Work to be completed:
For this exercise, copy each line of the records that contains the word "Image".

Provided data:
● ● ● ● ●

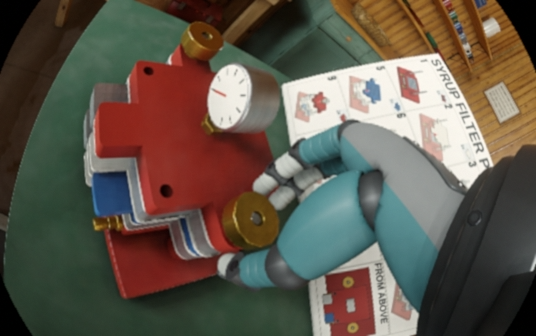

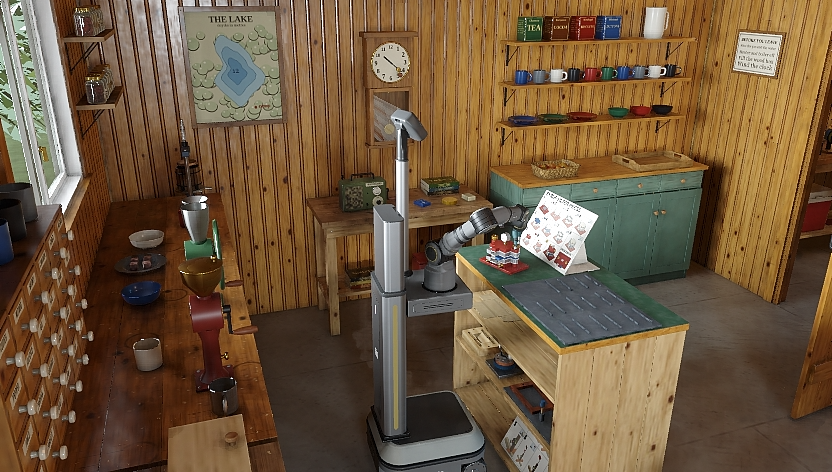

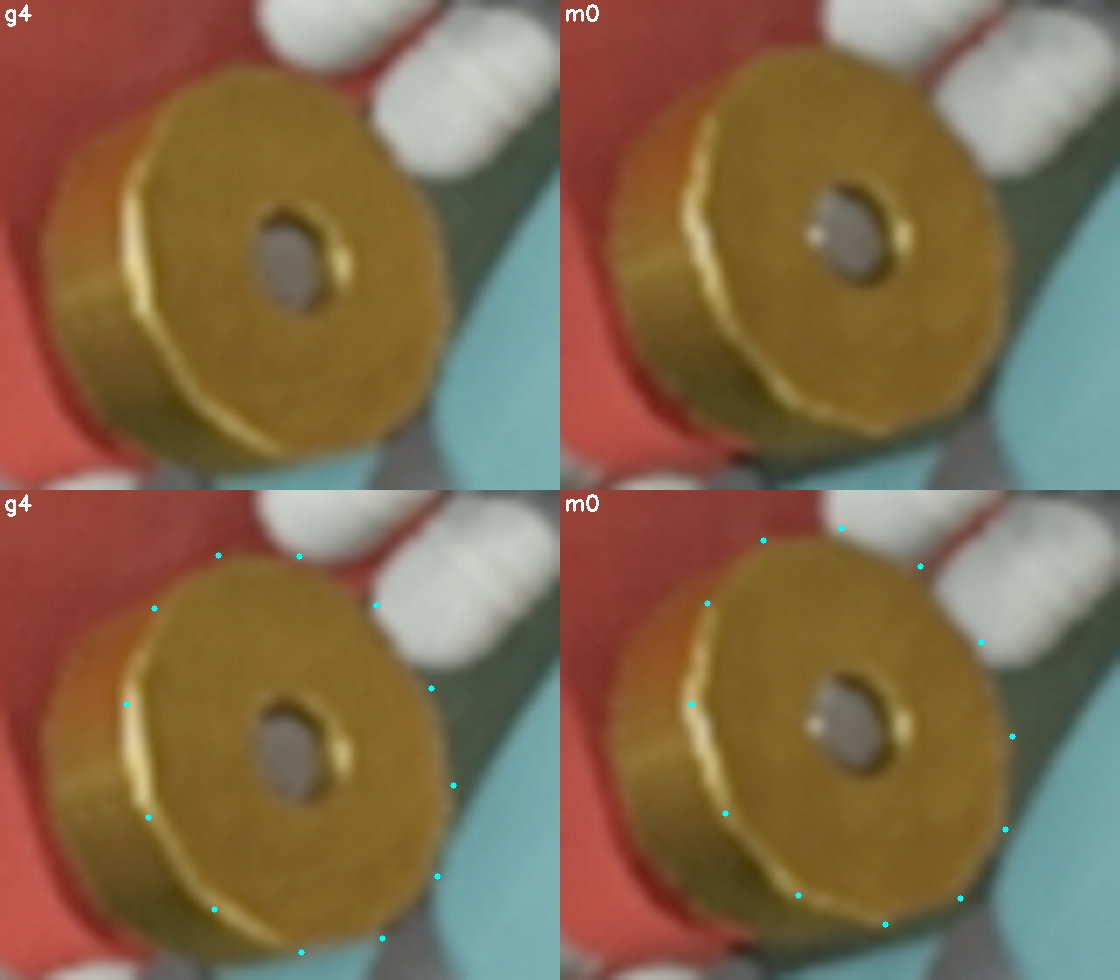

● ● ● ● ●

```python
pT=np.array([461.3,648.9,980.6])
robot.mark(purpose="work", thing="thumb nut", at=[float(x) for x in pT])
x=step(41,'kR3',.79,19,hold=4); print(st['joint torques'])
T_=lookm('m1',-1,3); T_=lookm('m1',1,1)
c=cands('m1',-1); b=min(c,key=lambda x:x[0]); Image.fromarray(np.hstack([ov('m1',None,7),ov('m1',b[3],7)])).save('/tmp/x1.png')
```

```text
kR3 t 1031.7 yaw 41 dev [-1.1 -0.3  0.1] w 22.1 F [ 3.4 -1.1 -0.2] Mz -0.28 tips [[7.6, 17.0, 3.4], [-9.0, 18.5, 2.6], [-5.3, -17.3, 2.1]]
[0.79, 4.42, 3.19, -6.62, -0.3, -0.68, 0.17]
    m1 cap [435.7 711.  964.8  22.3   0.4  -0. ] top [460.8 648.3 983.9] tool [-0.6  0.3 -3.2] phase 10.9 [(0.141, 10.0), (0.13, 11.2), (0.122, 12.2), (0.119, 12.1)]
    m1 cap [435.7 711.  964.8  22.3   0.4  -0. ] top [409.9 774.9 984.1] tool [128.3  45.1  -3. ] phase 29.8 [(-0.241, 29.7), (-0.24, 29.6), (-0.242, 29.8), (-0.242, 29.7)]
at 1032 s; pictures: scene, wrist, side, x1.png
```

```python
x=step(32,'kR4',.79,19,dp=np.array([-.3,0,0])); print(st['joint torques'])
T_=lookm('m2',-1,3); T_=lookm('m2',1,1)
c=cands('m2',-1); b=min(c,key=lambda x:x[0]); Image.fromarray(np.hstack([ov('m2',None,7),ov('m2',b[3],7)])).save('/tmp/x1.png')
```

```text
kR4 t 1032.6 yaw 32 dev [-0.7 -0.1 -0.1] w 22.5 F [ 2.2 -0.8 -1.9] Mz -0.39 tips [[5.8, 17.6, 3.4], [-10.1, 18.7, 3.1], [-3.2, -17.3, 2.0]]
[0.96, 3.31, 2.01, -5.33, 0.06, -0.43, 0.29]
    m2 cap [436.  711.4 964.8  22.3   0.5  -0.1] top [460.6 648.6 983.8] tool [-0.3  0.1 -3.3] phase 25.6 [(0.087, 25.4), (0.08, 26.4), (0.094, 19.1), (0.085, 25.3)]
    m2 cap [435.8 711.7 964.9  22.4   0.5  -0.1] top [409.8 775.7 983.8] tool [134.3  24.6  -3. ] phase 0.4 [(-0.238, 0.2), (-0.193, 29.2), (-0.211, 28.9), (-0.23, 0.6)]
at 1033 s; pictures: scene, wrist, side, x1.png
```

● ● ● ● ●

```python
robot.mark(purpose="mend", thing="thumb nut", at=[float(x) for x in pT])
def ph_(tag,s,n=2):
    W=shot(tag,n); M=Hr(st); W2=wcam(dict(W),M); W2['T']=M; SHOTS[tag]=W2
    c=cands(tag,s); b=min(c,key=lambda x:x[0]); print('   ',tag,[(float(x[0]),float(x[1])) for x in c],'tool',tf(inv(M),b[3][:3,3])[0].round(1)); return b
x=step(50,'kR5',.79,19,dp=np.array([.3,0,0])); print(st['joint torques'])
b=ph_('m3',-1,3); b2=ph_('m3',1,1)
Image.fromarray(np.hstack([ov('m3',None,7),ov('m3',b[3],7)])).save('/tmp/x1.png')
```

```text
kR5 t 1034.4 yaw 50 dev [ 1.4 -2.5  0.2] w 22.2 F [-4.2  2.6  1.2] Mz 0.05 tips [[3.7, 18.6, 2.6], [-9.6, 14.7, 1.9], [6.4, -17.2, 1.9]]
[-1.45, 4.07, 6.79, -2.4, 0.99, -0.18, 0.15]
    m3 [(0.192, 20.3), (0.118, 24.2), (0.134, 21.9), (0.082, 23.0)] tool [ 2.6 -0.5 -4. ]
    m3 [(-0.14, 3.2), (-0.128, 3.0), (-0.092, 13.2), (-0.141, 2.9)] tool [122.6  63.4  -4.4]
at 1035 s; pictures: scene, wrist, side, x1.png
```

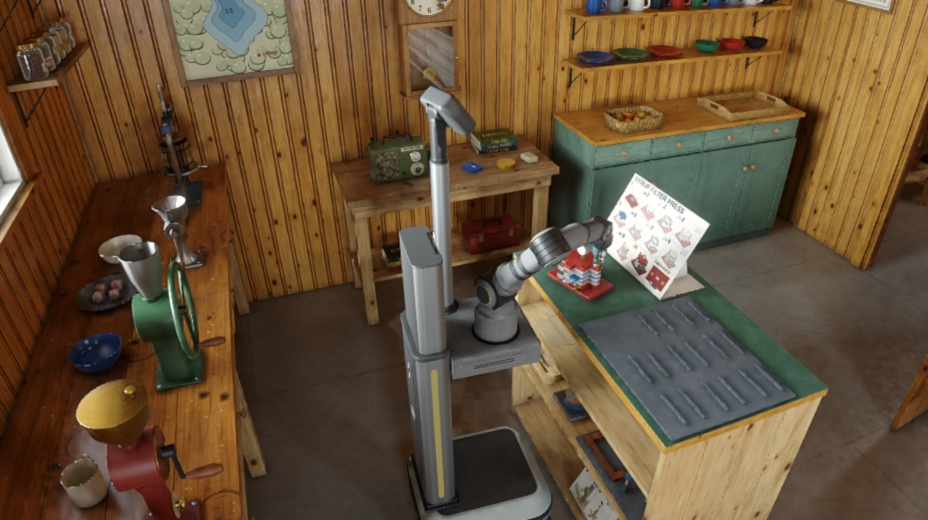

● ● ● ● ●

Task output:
c=cands('m1',-1); b=min(c,key=lambda x:x[0]); Image.fromarray(np.hstack([ov('m1',None,7),ov('m1',b[3],7)])).save('/tmp/x1.png')
c=cands('m2',-1); b=min(c,key=lambda x:x[0]); Image.fromarray(np.hstack([ov('m2',None,7),ov('m2',b[3],7)])).save('/tmp/x1.png')
Image.fromarray(np.hstack([ov('m3',None,7),ov('m3',b[3],7)])).save('/tmp/x1.png')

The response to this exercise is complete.